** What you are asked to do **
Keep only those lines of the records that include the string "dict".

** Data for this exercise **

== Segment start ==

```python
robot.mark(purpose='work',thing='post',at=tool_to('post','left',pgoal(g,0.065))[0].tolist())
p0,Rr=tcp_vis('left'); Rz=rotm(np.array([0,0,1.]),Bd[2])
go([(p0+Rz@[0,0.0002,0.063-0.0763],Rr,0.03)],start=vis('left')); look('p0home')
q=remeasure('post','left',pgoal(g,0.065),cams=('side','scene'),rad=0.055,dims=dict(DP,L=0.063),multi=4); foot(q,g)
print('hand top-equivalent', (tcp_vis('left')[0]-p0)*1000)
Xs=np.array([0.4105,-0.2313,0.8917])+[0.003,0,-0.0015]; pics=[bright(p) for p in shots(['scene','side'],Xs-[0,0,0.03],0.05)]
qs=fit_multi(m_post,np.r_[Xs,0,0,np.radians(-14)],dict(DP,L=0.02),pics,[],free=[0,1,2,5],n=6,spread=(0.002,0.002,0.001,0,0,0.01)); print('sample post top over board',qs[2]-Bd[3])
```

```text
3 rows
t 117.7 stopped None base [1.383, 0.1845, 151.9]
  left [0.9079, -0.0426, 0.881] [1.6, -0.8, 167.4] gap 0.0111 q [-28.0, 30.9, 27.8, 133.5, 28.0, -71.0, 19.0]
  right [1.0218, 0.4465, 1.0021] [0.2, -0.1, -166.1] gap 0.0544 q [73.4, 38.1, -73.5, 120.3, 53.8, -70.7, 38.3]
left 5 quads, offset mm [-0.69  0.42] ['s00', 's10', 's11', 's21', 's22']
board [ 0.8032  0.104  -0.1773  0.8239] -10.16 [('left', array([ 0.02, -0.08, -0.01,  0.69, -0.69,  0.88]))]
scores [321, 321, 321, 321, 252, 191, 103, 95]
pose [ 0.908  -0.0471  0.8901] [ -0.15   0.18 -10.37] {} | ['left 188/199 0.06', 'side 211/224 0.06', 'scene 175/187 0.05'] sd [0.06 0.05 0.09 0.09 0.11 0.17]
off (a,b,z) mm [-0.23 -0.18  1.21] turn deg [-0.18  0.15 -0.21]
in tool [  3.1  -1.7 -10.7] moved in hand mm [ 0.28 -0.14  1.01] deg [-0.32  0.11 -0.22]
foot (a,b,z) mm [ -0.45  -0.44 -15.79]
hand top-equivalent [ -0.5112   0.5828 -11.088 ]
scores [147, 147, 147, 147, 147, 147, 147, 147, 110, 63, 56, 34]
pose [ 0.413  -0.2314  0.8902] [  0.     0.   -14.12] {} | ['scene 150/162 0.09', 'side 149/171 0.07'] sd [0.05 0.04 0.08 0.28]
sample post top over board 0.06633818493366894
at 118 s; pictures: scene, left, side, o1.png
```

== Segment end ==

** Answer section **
q=remeasure('post','left',pgoal(g,0.065),cams=('side','scene'),rad=0.055,dims=dict(DP,L=0.063),multi=4); foot(q,g)
qs=fit_multi(m_post,np.r_[Xs,0,0,np.radians(-14)],dict(DP,L=0.02),pics,[],free=[0,1,2,5],n=6,spread=(0.002,0.002,0.001,0,0,0.01)); print('sample post top over board',qs[2]-Bd[3])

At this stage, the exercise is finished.